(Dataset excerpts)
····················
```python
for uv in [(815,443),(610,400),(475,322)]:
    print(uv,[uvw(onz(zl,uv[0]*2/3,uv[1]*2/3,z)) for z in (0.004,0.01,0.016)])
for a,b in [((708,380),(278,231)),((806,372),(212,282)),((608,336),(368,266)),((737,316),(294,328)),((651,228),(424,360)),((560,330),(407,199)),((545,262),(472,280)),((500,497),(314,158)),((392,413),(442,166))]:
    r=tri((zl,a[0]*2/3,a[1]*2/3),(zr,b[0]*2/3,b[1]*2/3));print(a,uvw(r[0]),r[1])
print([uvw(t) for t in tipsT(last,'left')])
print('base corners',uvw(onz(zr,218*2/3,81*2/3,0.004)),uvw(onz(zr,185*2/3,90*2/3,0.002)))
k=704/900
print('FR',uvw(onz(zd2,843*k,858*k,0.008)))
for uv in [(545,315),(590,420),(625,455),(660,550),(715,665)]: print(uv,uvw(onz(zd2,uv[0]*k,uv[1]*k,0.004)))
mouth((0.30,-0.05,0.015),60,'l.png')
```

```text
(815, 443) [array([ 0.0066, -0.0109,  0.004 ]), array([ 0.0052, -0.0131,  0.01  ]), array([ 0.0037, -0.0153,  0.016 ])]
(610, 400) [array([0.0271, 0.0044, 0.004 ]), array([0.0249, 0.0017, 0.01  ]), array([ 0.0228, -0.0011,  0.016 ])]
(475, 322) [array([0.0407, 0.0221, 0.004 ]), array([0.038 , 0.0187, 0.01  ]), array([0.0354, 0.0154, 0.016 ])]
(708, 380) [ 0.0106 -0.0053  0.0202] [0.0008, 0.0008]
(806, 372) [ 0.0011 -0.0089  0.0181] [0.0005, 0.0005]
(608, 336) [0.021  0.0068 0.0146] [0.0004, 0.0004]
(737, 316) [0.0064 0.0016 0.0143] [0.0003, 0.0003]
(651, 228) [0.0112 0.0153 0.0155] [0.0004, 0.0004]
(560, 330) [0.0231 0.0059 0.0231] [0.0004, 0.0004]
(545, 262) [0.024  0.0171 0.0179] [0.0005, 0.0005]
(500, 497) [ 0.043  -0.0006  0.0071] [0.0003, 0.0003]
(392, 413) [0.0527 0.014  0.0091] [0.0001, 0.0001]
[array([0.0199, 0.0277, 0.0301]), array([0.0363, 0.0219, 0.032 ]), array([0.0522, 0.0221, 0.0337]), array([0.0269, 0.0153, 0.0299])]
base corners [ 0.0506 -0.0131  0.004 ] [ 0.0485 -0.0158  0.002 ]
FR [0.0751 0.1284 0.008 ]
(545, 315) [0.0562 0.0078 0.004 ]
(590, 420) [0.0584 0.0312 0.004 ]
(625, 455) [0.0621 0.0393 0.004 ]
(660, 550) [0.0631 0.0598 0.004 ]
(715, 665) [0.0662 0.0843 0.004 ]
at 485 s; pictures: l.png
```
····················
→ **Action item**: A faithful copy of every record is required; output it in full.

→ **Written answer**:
```python
for uv in [(815,443),(610,400),(475,322)]:
    print(uv,[uvw(onz(zl,uv[0]*2/3,uv[1]*2/3,z)) for z in (0.004,0.01,0.016)])
for a,b in [((708,380),(278,231)),((806,372),(212,282)),((608,336),(368,266)),((737,316),(294,328)),((651,228),(424,360)),((560,330),(407,199)),((545,262),(472,280)),((500,497),(314,158)),((392,413),(442,166))]:
    r=tri((zl,a[0]*2/3,a[1]*2/3),(zr,b[0]*2/3,b[1]*2/3));print(a,uvw(r[0]),r[1])
print([uvw(t) for t in tipsT(last,'left')])
print('base corners',uvw(onz(zr,218*2/3,81*2/3,0.004)),uvw(onz(zr,185*2/3,90*2/3,0.002)))
k=704/900
print('FR',uvw(onz(zd2,843*k,858*k,0.008)))
for uv in [(545,315),(590,420),(625,455),(660,550),(715,665)]: print(uv,uvw(onz(zd2,uv[0]*k,uv[1]*k,0.004)))
mouth((0.30,-0.05,0.015),60,'l.png')
```

```text
(815, 443) [array([ 0.0066, -0.0109,  0.004 ]), array([ 0.0052, -0.0131,  0.01  ]), array([ 0.0037, -0.0153,  0.016 ])]
(610, 400) [array([0.0271, 0.0044, 0.004 ]), array([0.0249, 0.0017, 0.01  ]), array([ 0.0228, -0.0011,  0.016 ])]
(475, 322) [array([0.0407, 0.0221, 0.004 ]), array([0.038 , 0.0187, 0.01  ]), array([0.0354, 0.0154, 0.016 ])]
(708, 380) [ 0.0106 -0.0053  0.0202] [0.0008, 0.0008]
(806, 372) [ 0.0011 -0.0089  0.0181] [0.0005, 0.0005]
(608, 336) [0.021  0.0068 0.0146] [0.0004, 0.0004]
(737, 316) [0.0064 0.0016 0.0143] [0.0003, 0.0003]
(651, 228) [0.0112 0.0153 0.0155] [0.0004, 0.0004]
(560, 330) [0.0231 0.0059 0.0231] [0.0004, 0.0004]
(545, 262) [0.024  0.0171 0.0179] [0.0005, 0.0005]
(500, 497) [ 0.043  -0.0006  0.0071] [0.0003, 0.0003]
(392, 413) [0.0527 0.014  0.0091] [0.0001, 0.0001]
[array([0.0199, 0.0277, 0.0301]), array([0.0363, 0.0219, 0.032 ]), array([0.0522, 0.0221, 0.0337]), array([0.0269, 0.0153, 0.0299])]
base corners [ 0.0506 -0.0131  0.004 ] [ 0.0485 -0.0158  0.002 ]
FR [0.0751 0.1284 0.008 ]
(545, 315) [0.0562 0.0078 0.004 ]
(590, 420) [0.0584 0.0312 0.004 ]
(625, 455) [0.0621 0.0393 0.004 ]
(660, 550) [0.0631 0.0598 0.004 ]
(715, 665) [0.0662 0.0843 0.004 ]
at 485 s; pictures: l.png
```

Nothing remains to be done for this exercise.